The company’s products include precision tools, electronic gages, gage blocks, optical and vision measuring equipment, custom engineered granite solutions, tape measures, levels, chalk products, squares, band saw blades, hole saws, hacksaw blades, jig saw blades, reciprocating saw blades, M1® lubricant and precision ground flat stock.


Short-Term Investment


The stock currently has an upside of 11% based on recent close of $10.55 and resistance at $11.75, and a 1% downside based on the same recent close and support at $10.44. The stock price has fallen from an overbought condition the first part of March and is currently heading back to oversold.


It is currently in a down trend attempting to find support.


For short-term investors, the largest single problem with this stock is that there are no real analysts that follow it, which limits momentum plays for short-term investors. The company is expected to announce earnings of $0.09 for its FY10 third quarter the first week of May.

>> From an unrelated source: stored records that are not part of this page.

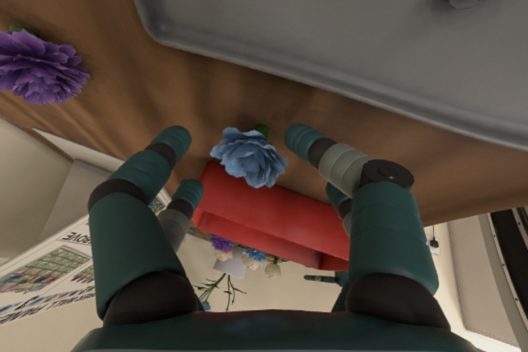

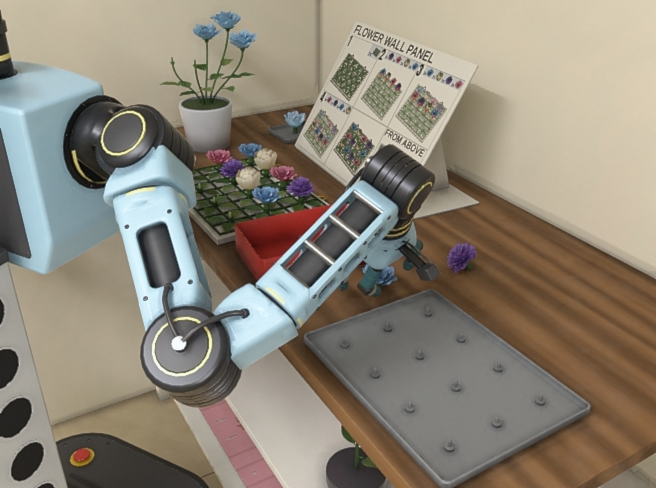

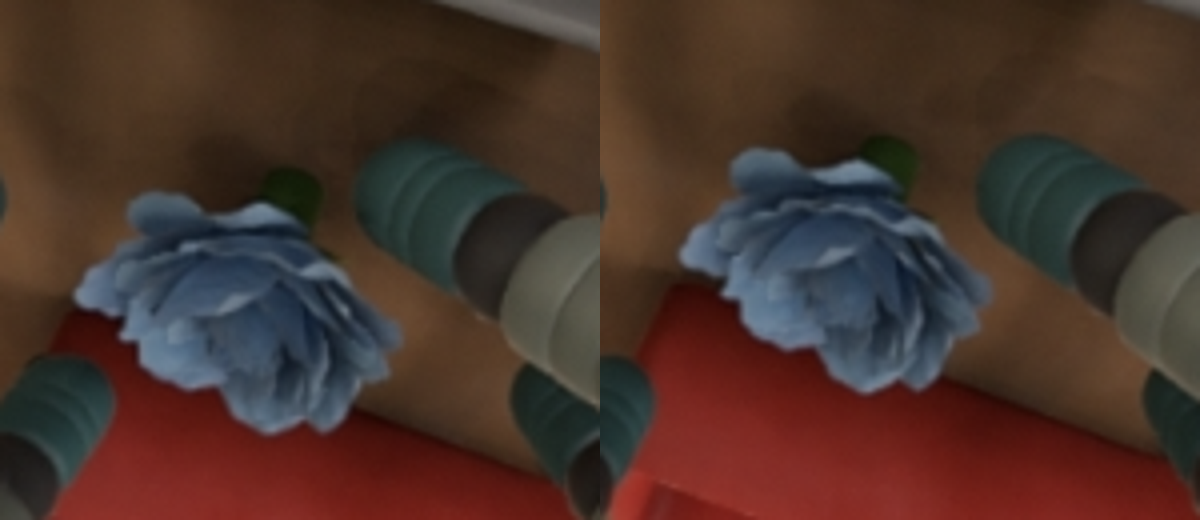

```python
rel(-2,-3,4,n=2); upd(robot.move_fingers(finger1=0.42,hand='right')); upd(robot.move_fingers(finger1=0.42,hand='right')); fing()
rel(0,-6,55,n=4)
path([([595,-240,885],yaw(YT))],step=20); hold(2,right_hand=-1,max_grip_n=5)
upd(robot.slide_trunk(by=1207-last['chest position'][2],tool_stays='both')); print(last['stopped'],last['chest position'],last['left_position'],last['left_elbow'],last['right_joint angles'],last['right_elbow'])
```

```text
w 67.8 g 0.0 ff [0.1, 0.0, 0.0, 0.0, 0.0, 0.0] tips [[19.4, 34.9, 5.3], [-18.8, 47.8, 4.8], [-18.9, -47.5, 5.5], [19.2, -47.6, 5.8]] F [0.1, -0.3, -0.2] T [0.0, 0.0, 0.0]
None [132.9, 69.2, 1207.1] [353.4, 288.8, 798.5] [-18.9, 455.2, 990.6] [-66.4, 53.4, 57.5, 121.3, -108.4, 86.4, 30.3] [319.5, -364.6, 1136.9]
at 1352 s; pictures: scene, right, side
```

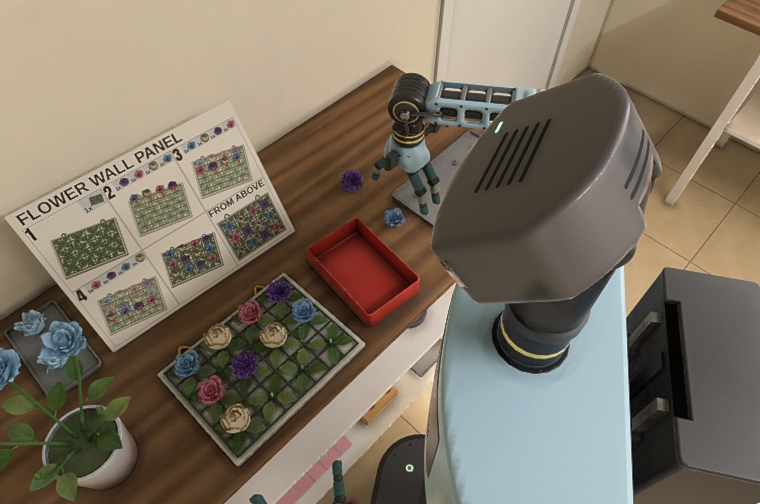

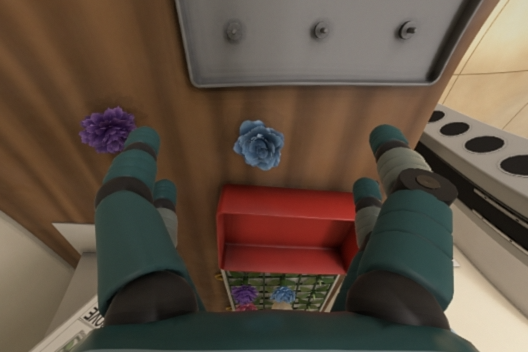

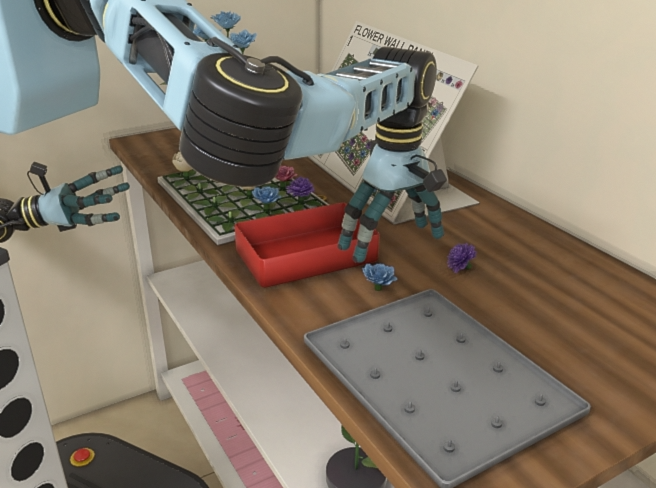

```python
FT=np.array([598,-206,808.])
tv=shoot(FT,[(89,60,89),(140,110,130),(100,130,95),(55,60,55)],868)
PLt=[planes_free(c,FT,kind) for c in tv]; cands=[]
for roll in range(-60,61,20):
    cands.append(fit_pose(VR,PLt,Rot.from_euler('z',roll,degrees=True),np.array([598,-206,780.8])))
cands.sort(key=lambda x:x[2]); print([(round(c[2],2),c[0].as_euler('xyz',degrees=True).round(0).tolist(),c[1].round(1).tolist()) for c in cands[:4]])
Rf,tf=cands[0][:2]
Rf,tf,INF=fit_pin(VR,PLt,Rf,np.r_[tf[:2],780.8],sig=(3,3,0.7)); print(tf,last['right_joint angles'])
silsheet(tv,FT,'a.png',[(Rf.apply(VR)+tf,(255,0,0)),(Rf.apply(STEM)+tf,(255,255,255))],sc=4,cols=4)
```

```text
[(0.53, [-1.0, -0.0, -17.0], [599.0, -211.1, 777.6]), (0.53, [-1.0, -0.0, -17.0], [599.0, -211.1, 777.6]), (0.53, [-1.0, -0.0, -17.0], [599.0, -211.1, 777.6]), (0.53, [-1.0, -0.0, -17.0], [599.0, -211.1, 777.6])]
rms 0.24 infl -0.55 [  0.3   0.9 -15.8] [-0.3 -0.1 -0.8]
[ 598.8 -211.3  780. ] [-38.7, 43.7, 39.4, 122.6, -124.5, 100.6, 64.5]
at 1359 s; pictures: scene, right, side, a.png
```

Assuming the company is on track to match earnings, the best short-term play in our opinion is to start a position as the stock becomes oversold, probably sometime late next week, and hang on until earnings are announced.


After that, there really isn't any short-term reason to continue holding the stock.


Long-Term (5 Year Hold) Investment


We reviewed the company's latest annual financials which are for FY09, and for the first time in a very long time, actually found a stock with a net current asset value that was positive.


Intrigued, we looked a little further and found the company had free cash flow that was close to what we think is investment quality, and a current ration and quick ratio that we did consider investment quality.


The fault we find, as we seem to find so often is with management allowing the company to finance the company's supplies with what amount to interest free loans.


We say that because the company's receivables are outstanding an average of 49 days, while it's payables are outstanding an average of 28 days. To us, there is simply no reason for this. Either management needs to do a better job collecting its receivables, or it needs to take a bit longer paying its suppliers.


Final Thoughts


We believe a risk adjusted entry point for the stock is in the $9-$12 range, an entry point that the company's tangible book value of $21 and Graham number of $19, support, since we believe a reasonable value estimate for the stock based on a five year hold is in the $28-$32 range.


Considering what the company does for a living, we wondered why the OMB and the NBER just didn't hire the company to measure different things, like when the end of the recession had occurred?


It was then we that we realized the company doesn't do depth measurement, leaving only the government to really know how far they’ve shoved it in.